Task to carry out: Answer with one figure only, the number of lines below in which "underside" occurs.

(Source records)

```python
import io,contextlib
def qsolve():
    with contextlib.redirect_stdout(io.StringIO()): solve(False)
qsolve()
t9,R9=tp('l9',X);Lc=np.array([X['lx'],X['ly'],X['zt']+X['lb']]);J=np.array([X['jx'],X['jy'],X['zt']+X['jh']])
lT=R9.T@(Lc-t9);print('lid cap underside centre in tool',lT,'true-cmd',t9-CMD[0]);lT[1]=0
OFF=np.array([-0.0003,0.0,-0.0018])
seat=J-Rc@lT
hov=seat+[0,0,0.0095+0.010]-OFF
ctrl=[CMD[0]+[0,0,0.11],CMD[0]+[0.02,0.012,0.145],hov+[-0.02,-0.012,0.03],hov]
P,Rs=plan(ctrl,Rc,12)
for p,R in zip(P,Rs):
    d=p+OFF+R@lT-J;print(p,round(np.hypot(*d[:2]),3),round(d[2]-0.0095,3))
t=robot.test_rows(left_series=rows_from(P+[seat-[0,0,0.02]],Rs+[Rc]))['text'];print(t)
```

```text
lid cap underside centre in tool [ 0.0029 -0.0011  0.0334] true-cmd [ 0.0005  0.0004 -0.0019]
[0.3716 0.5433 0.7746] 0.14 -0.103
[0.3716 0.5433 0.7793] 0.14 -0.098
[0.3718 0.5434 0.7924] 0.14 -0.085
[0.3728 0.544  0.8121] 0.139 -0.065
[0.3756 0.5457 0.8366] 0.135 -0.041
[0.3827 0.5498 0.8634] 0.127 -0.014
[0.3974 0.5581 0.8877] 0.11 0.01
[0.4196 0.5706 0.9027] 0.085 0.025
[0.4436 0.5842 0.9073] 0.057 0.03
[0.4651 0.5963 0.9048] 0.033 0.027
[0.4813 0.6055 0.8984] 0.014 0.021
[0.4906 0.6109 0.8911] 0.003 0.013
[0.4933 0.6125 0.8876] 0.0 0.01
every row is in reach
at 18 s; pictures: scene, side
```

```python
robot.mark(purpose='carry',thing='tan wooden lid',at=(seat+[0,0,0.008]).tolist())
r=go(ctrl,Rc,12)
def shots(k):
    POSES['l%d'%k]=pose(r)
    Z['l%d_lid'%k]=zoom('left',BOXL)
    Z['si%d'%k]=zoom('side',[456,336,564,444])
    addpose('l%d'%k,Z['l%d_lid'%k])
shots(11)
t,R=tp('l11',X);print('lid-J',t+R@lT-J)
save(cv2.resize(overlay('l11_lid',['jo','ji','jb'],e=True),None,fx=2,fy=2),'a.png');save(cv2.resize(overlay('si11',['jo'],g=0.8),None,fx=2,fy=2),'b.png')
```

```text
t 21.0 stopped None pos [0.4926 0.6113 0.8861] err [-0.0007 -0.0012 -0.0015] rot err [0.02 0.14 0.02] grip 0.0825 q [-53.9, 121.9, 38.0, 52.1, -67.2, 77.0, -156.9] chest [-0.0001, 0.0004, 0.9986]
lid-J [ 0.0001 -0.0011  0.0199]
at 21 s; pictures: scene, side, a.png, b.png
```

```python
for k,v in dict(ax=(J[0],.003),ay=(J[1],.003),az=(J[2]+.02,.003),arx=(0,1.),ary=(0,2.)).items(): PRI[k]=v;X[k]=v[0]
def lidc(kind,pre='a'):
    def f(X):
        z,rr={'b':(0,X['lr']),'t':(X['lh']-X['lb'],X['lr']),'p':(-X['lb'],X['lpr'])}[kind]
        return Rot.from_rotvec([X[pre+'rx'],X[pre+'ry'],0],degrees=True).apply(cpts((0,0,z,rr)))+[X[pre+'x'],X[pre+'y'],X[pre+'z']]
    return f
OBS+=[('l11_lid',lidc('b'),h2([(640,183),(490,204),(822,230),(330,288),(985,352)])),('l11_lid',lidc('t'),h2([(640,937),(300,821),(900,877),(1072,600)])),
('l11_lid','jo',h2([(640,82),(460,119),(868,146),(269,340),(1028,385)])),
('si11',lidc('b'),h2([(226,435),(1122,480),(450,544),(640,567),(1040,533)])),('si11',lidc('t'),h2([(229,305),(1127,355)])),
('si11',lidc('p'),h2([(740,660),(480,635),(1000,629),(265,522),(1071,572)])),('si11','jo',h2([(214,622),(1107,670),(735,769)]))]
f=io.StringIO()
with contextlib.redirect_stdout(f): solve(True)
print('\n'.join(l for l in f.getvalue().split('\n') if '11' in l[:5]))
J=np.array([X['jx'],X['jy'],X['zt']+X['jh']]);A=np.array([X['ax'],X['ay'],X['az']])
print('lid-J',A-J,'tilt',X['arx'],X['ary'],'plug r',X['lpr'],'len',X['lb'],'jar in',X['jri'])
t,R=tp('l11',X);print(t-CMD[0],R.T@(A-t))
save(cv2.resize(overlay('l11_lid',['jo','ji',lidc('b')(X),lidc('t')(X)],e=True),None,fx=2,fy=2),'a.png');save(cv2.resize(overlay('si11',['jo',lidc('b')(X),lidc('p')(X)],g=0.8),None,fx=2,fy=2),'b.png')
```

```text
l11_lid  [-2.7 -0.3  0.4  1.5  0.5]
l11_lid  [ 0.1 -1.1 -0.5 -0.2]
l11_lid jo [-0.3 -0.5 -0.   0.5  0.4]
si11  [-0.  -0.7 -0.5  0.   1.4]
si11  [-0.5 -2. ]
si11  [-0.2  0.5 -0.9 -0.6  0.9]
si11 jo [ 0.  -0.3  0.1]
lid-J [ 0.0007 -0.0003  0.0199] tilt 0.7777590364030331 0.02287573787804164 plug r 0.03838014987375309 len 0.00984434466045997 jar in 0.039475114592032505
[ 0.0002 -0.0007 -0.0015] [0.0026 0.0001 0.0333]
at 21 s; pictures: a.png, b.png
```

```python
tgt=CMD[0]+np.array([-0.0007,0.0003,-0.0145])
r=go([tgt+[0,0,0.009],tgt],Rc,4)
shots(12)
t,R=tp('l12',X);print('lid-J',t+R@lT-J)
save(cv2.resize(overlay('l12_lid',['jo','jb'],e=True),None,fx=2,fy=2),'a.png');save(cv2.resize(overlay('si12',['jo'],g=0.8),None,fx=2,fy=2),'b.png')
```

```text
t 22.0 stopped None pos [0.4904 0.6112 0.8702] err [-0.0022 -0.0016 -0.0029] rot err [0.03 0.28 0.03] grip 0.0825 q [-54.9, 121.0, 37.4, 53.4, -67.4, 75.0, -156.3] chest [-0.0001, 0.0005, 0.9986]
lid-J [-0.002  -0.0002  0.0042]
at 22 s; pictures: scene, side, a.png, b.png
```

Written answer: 2